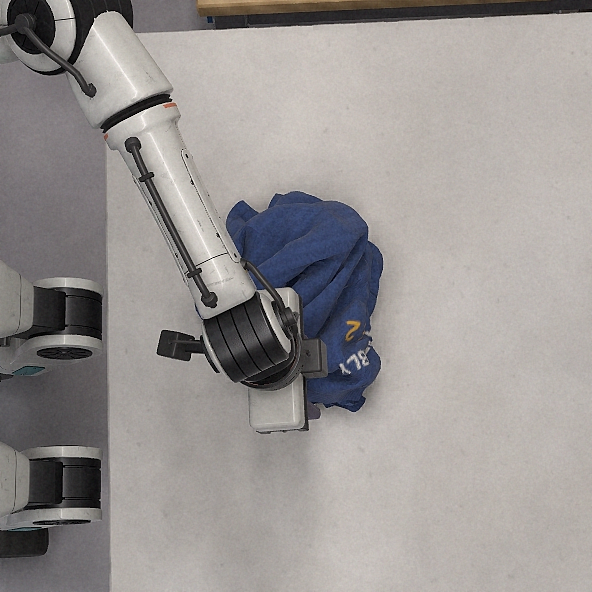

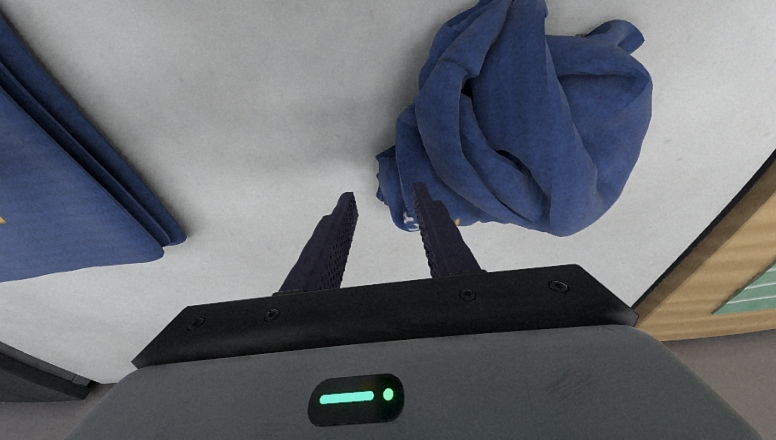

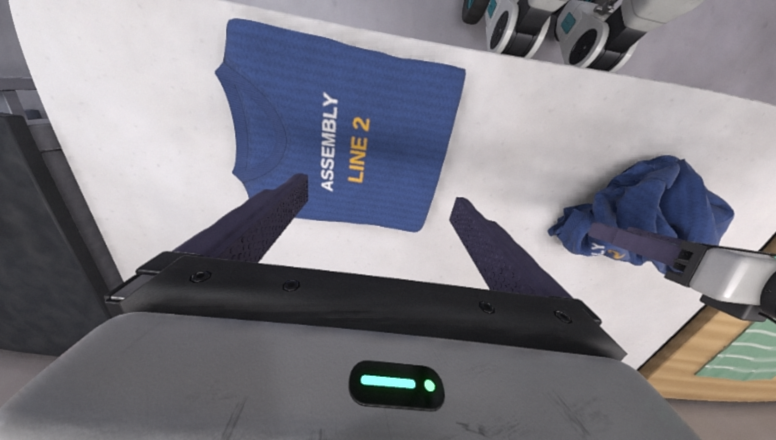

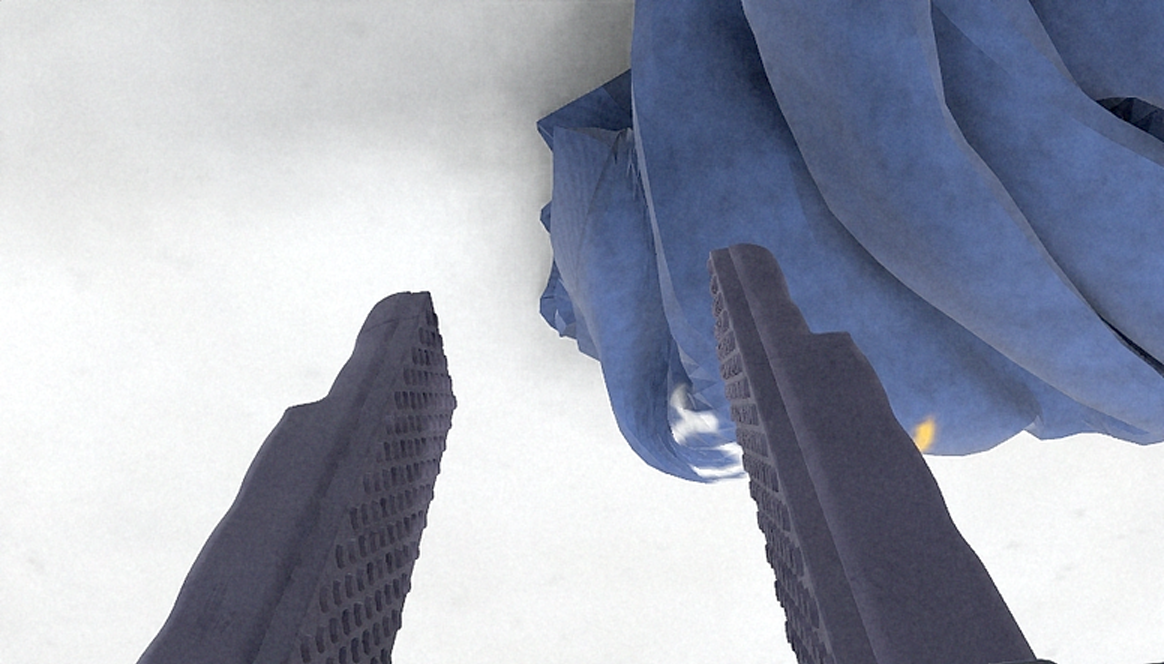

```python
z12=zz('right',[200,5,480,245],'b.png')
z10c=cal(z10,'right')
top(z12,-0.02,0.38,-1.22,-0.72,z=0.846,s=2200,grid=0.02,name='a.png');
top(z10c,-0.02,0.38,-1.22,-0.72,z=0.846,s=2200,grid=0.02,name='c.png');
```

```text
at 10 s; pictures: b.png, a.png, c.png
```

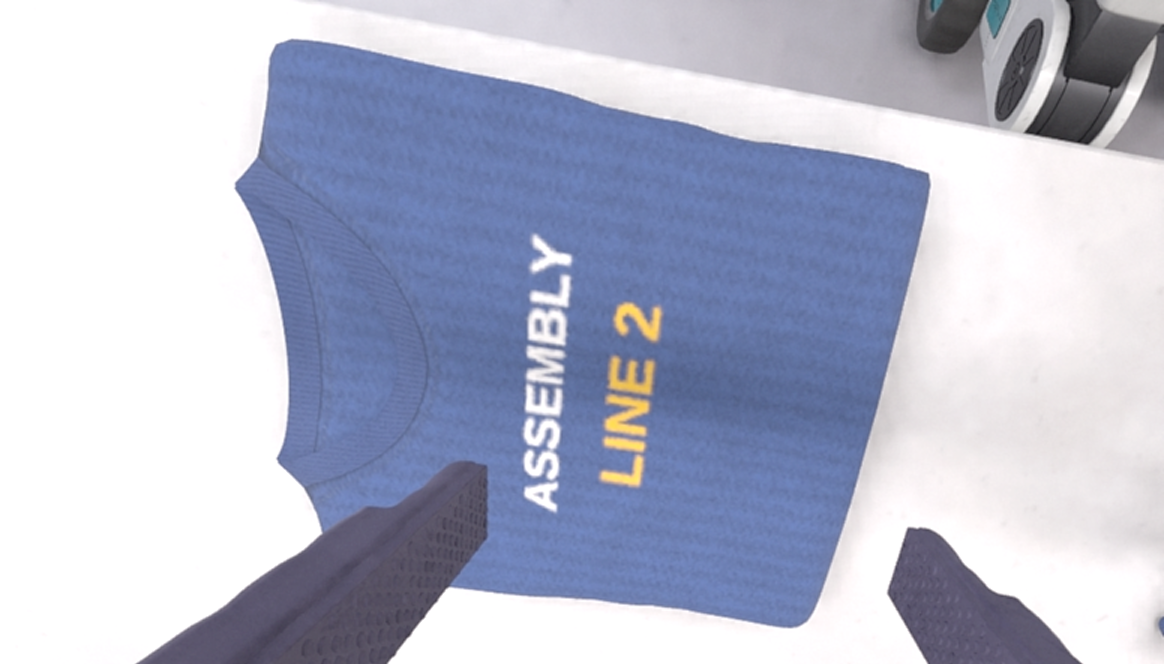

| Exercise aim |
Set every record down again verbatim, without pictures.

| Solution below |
```python
z12=zz('right',[200,5,480,245],'b.png')
z10c=cal(z10,'right')
top(z12,-0.02,0.38,-1.22,-0.72,z=0.846,s=2200,grid=0.02,name='a.png');
top(z10c,-0.02,0.38,-1.22,-0.72,z=0.846,s=2200,grid=0.02,name='c.png');
```

```text
at 10 s; pictures: b.png, a.png, c.png
```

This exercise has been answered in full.